Experimental investigation of heat transfer characteristics of polyethylene glycol (PEG) based quench media for industrial heat treatment

Abstract

Aqueous polymer quenchants are now increasingly used in the quench hardening of steels. The inverse solubility property of polymer media leads to polymer film encapsulation of the quenched component, followed by an instantaneous rupture of the polymer film. The film boiling stage is absent, thus improving heat transfer uniformity. In the present investigation, the effect of molecular weight of Polyethylene glycol (PEG) on heat transfer characteristics of PEG/water quenchants with concentrations of 5, 10, and 20 vol% was studied.

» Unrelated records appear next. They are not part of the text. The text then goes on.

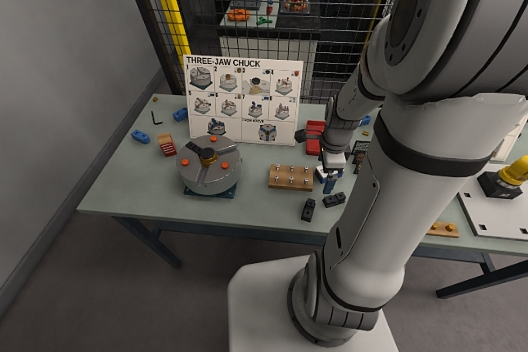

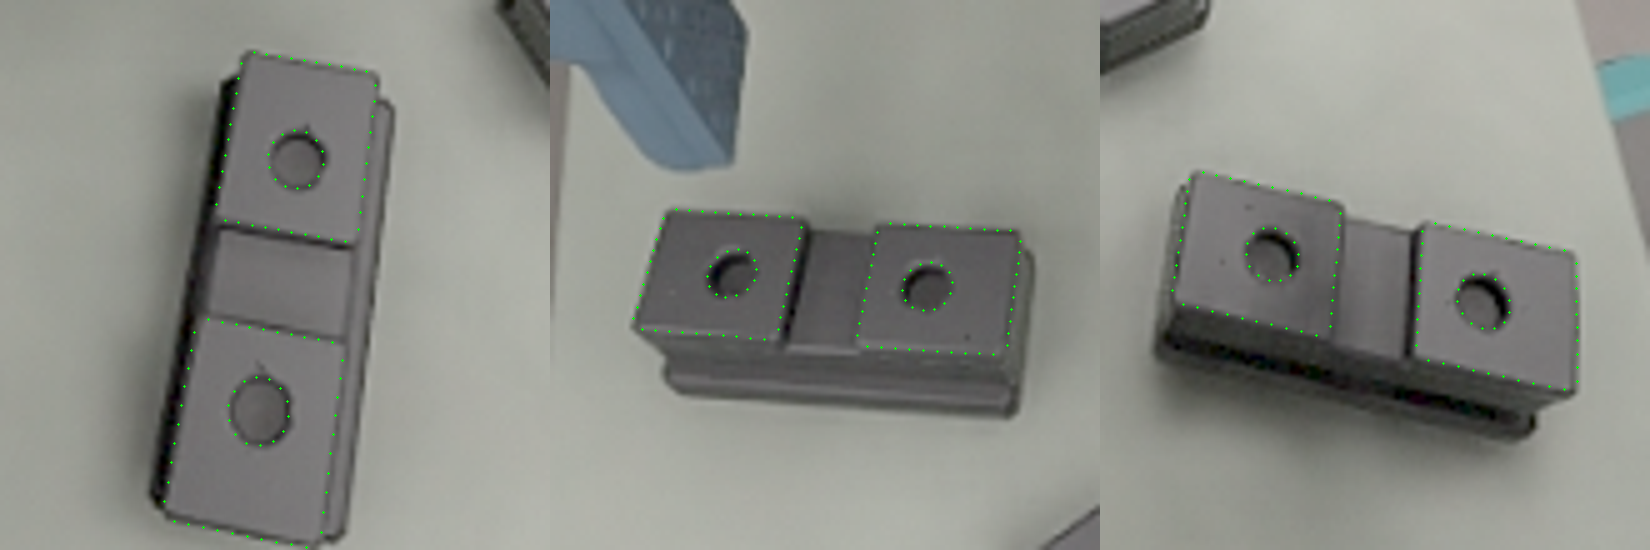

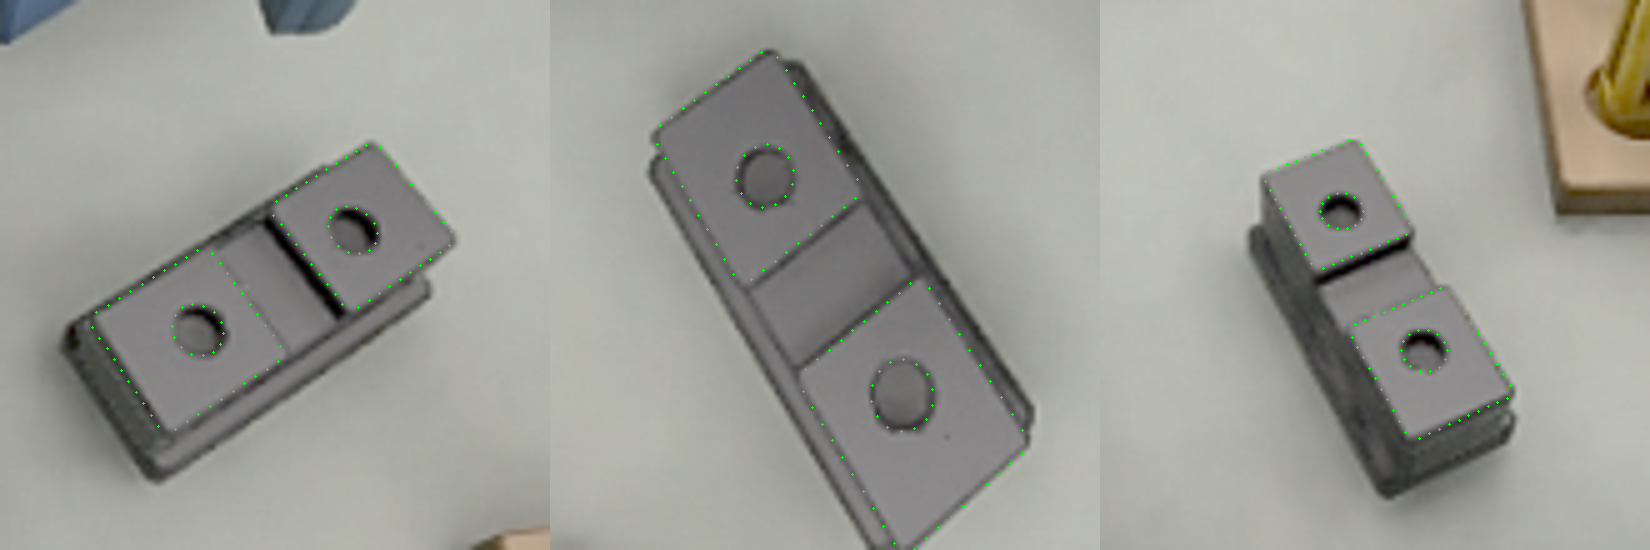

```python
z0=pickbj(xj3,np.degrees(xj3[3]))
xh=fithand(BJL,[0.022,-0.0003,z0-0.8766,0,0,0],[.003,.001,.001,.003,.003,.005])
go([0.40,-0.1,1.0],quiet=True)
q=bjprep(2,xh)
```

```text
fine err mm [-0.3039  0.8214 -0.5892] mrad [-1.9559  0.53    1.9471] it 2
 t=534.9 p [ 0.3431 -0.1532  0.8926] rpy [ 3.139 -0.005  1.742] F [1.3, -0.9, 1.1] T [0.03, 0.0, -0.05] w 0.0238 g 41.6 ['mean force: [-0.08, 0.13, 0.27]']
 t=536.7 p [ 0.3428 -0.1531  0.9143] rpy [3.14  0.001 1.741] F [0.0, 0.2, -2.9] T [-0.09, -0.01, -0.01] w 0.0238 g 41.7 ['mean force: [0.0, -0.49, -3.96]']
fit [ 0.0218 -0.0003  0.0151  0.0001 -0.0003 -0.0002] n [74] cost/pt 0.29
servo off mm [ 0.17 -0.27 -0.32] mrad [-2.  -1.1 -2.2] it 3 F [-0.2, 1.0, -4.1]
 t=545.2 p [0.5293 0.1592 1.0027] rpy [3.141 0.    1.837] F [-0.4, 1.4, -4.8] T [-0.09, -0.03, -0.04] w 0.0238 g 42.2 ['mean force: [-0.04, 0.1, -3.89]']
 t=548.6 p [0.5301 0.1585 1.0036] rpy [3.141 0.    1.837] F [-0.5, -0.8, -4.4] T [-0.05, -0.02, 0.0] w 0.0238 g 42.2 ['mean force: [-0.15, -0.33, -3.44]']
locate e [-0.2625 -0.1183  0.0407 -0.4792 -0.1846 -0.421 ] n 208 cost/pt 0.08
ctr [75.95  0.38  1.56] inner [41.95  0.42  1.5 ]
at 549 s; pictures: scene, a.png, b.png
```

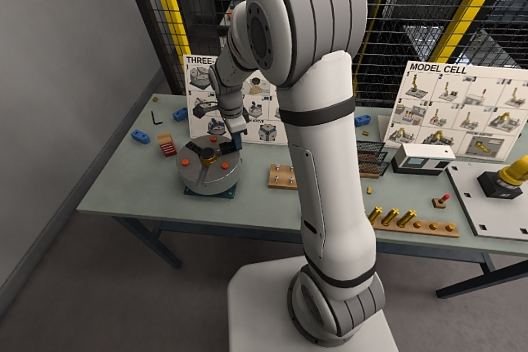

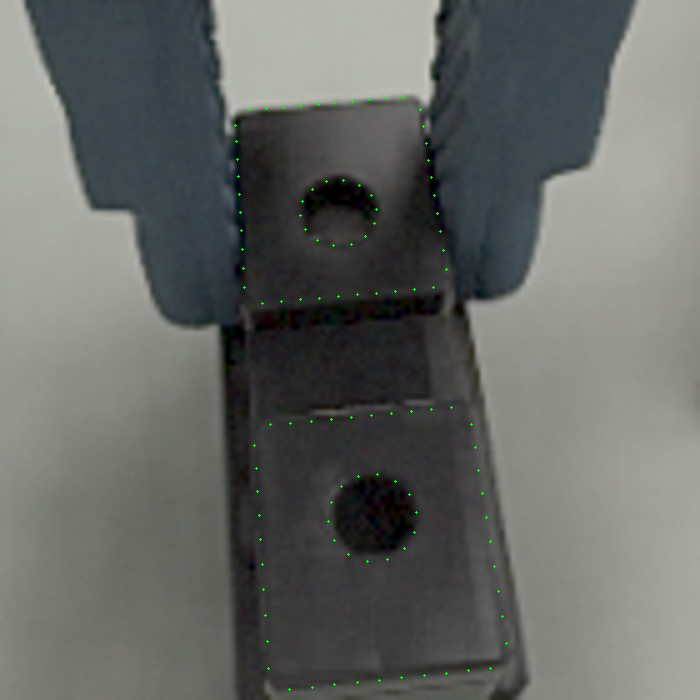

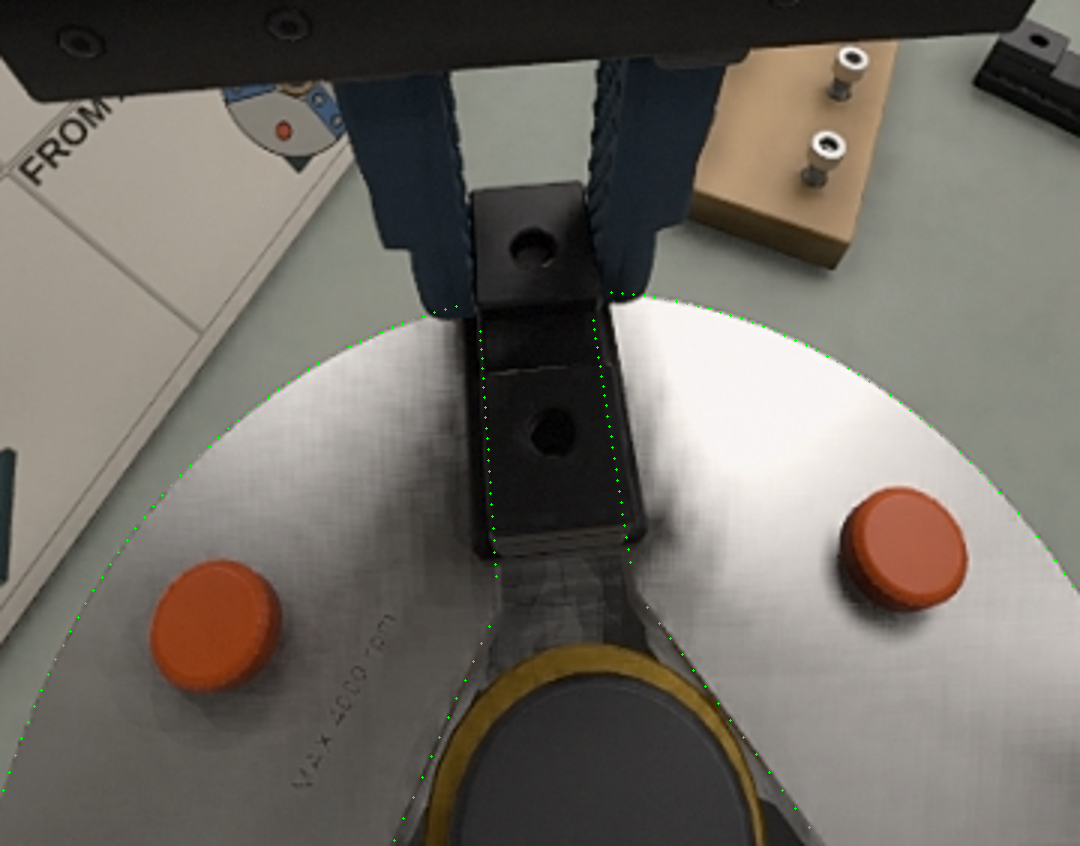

The cooling curve analysis is performed to assess the cooling characteristics. Spatially dependent surface heat flux transients are estimated using the inverse heat conduction method. The rewetting kinematics is analyzed by videography and acoustic analysis of polymer film rupture during quenching. The results indicated that an increase in the molecular weight of PEG from 200 to 6000 changed the rewetting kinematics from a local wetting front movement to an instantaneous rupture of the polymer film. The change in the rewetting kinematics is reflected in the surface heat flux, indicating an increased uniformity of heat transfer. The film rupture acoustics showed that the polymer film's instantaneous breakup had a higher sound intensity than the one showing wetting front motion.